Since the film is so carefully centered on the lives of the children in their foster home and the relationships they develop, voice casting also became crucial to getting the emotion and tone of the project just right. And Barras came to some interesting conclusions about how to create that feeling in the casting of the project.

“For the choice of children, Marie-Eve Hildbrand (who supervised all the stages of voice work, from casting to editing and including directing the actors) convinced me that it wasn’t necessary to allow myself to be guided solely by their tonality but by the cohesiveness of the group,” Barras writes. “We chose the children for their differences in age and for their personality; they were not supposed to play a role, but to be themselves instead, at ease with the people around them.”

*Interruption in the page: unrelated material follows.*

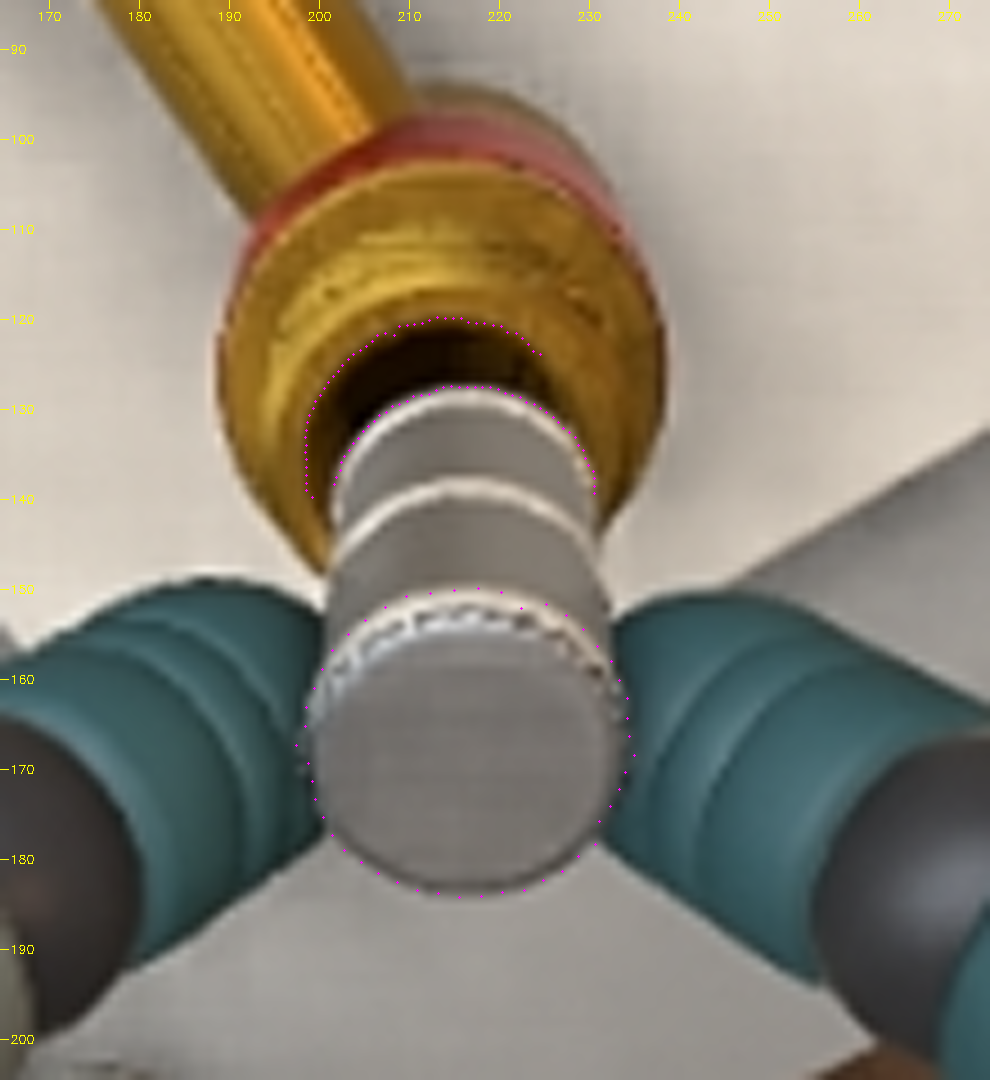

The film is ultimately designed to reach out to those children – or adults who were once children in a similar circumstance – who are coming to terms with difficult or tragic events in their lives. This story doesn’t pull away from any sadness or the real impact of what happens to the characters and that’s by design. Barras aims to give those children some hope with his film: “For My Life as a Zucchini, I began with the premise that we have all known one or more abused children, whether among our friends, our acquaintances or our family – and that is just the tip of the iceberg because the subject is taboo. Beyond being just a tribute to these broken childhoods, to courage, resiliency and friendship, I hope from the bottom of my heart that this film will make it possible for those concerned to speak, to remove, even slightly, some of the taboos, to help children detect distress in their friends, to not be afraid of solidarity and that they think about how to pull through and to help each other in avoiding violence.”